Dopo l‘Also Sprach Zarathustra introduttivo con le sue suggestioni spacey tremebonde, Race For The Prize sparata a mille in un tripudio iperbolico di coriandoli, geyser, palloni e vampe, ha significato spedirci (loro, noi, la terza dimensione e la quarta parete) in un mondo a parte, un po’ come fanno le barriere d’aria dei negozi in estate, quella botta fredda tra capo e collo che ti dice: “adesso sei dentro, e il fuori è fuori”. Ed ecco, è proprio così: il fuori è come interrotto, sei dentro a una bolla vorticosa assieme ai Lips che tentano di convincerti quanto sia wonderful l’esistenza malgrado grigiore e orrore ci strozzino sistematicamente il cuore. Ci provano a forza di stelle filanti, pupazzi gonfiabili e unicorni di plastica, il tutto con la sapiente (forse) supervisione di quell’imbonitore un po’ /guru/gelataio/genio della lampada/giocattolaio che sembra spassarsela alla grande mettendo in fila pezzi pop dallo spazio profondo di un fumetto scompaginato. Ci provano e in qualche modo – sia pur estemporaneo, fragile, precario – ci riescono.

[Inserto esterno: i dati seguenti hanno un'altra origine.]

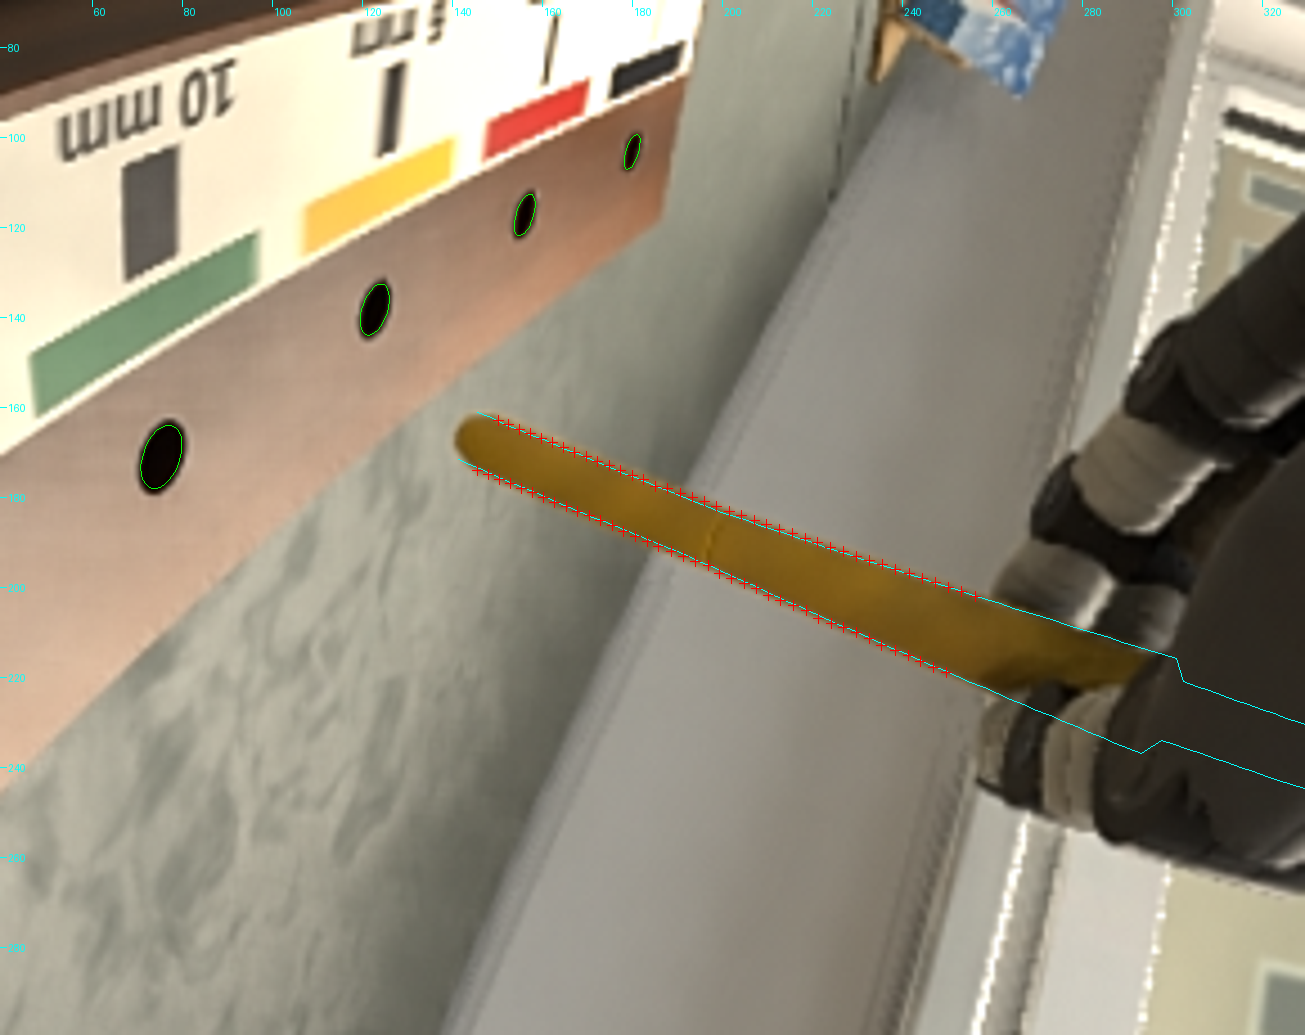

Le armi di stupefazione di massa dei Flaming Lips sono quindi un armamentario da party fracassone, un iperpop ad alto tasso di ilarità nonsense che però cova un palpabile senso di disfacimento, una sorta di compassione per le avvisaglie della patologia terminale in cui noi tutti – piaccia o meno – ci ritroviamo a sguazzare. Ed ecco quindi un valido motivo per cui i nostri Patch Adams popadelici hanno concepito il loro show come la madre di tutte le terapie palliative, in cui la consapevolezza resta sullo sfondo a fungere da cortina fumogena.

Ben cinque pezzi su tredici arrivano da Yoshimi, album che non a caso rappresenta la matrice estetica del recente (e totalmente ignorato dalla scaletta) King’s Mouth, nonché evidentemente l’apice di una fase poetica introdotta dal più celebrato (giustamente) The Soft Bullettin, da cui provengono oltre alla gia citata Race For The Prize una Feeling Yourself Disintegrate che si è agiudicata la palma di climax della serata, a pari merito con la toccante cover di True Love Will Find You In The End (del mai troppo celebrato Daniel Johnston).

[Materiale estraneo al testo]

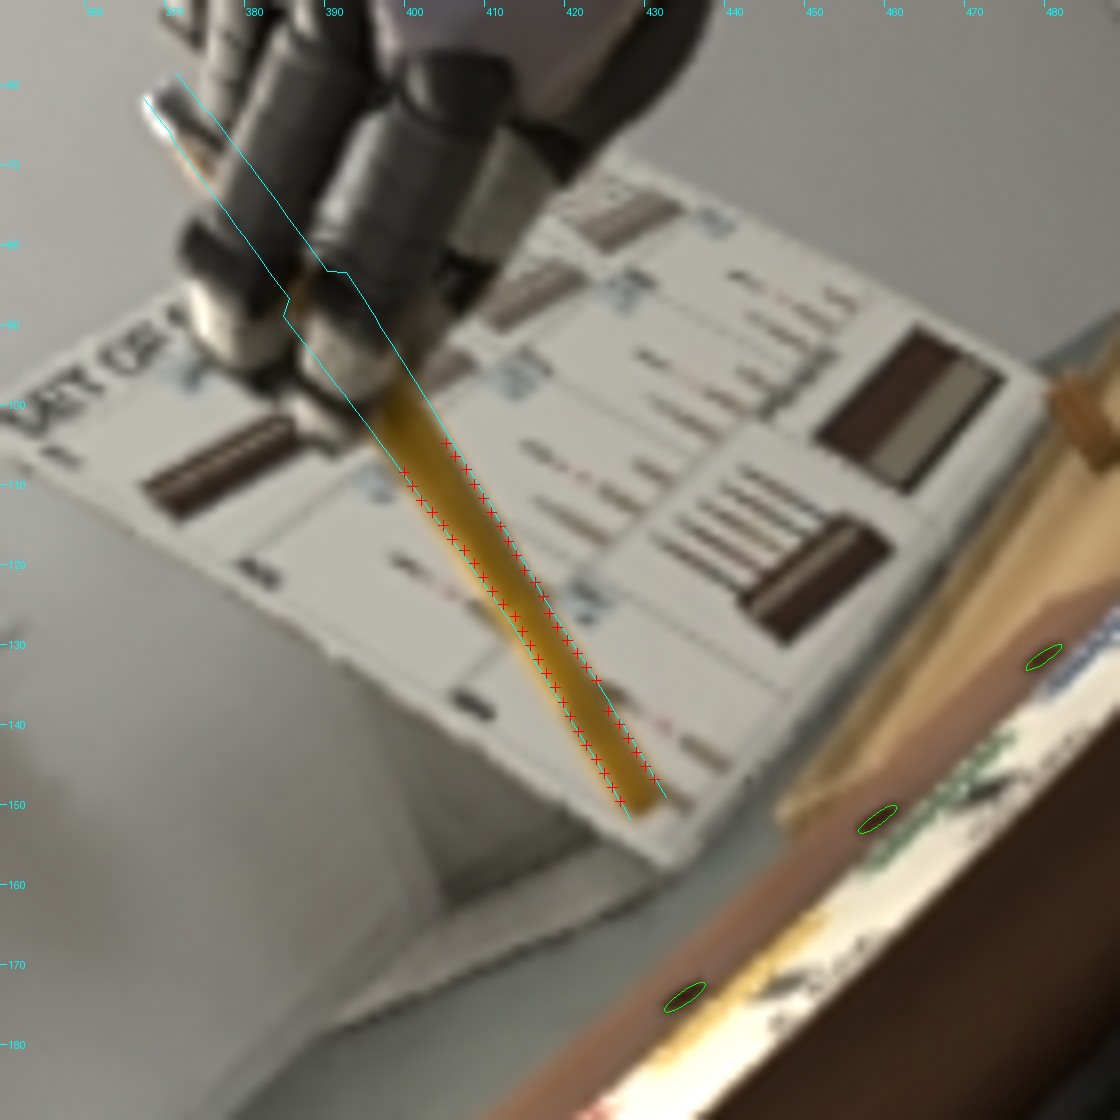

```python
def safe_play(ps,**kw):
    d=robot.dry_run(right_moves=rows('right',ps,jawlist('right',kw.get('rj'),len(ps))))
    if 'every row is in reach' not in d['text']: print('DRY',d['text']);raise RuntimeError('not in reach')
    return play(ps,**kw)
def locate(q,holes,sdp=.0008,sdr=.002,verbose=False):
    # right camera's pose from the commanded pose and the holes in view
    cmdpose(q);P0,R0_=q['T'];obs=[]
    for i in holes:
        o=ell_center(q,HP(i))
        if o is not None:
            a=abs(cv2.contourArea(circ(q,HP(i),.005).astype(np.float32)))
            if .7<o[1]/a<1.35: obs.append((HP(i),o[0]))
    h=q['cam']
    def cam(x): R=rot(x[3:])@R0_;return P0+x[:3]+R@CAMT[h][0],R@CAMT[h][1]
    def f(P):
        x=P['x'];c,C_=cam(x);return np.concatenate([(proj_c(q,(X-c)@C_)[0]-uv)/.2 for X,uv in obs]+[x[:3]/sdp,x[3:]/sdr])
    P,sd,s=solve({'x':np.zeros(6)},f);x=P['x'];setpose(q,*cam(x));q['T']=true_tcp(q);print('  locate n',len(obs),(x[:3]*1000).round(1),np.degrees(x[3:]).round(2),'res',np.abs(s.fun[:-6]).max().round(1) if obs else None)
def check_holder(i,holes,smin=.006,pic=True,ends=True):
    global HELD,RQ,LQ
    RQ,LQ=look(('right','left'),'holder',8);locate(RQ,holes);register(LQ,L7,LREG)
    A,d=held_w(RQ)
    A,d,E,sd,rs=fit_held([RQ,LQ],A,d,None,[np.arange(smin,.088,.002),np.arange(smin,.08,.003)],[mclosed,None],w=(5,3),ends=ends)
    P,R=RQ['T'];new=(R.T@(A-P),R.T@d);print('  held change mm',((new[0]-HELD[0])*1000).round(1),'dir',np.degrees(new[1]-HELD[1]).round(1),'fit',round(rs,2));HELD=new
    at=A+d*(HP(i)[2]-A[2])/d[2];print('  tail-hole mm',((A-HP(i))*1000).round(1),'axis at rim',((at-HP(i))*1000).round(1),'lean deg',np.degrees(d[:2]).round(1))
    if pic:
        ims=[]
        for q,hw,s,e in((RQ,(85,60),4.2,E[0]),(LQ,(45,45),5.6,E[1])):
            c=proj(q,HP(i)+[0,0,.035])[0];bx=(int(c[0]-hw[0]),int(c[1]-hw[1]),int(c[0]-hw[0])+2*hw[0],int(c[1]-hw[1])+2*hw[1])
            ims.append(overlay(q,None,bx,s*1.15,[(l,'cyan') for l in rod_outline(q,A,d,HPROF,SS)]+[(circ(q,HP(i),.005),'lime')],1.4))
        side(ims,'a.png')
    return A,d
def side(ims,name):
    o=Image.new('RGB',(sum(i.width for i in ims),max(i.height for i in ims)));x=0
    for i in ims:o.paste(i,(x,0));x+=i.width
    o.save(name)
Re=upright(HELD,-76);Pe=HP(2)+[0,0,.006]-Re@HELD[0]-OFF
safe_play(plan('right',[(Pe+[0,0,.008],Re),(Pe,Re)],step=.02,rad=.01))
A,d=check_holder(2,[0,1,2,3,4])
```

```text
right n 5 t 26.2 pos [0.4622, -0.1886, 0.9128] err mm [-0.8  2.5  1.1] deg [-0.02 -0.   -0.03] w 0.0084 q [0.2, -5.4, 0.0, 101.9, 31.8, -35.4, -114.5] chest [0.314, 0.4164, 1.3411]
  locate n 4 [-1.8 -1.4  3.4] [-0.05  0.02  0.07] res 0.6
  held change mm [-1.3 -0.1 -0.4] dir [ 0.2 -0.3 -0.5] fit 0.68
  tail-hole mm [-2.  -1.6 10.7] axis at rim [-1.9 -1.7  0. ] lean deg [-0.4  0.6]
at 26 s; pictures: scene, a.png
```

Perché, sì, oltre alla caciara c’è musica, e ben strutturata, con le due batterie, il basso ombroso, chitarre e tastiere a dosaggio variabile, quel senso di happening nel quale estemporaneità e controllo vanno nella stessa direzione. Un percorso da cui ti lasci accompagnare, soggiogare,  come a volte capita in quel tipo di sogni da cui ti risvegli un senso segreto di cose ritrovate, un attimo prima che altre luci, altri colori, ti riconsegnino a un mondo più vero, ma non per questo migliore, non per questo il tuo.

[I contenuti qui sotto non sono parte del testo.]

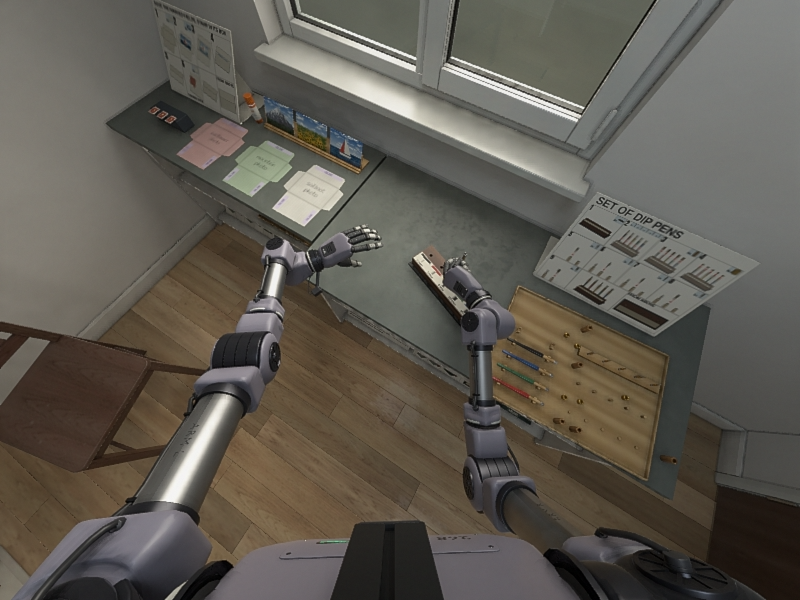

Dunque, cosa unisce – ammesso che esista la possibilità di stabilire un legame di un qualsiasi genere – Eels e Flaming Lips? Gli essenziali, quasi spartani Eels all’iperbolica e colorata fumetteria Lips? Poco o nulla, anzi, qualcosa: un simile senso per lo spettacolo come ultimo rifugio, per la finzione come scossa brutale o effervescenza pop sovraccarica, queste le condizioni per accedere a una dimensione disallineata, al pop rock capace di rimettere in discussione le gerarchie dell’appartenenza, e la solidità cementizia del contratto sociale, a un luogo dove per un po’ accada l’incantesimo di sentirsi vivi davvero.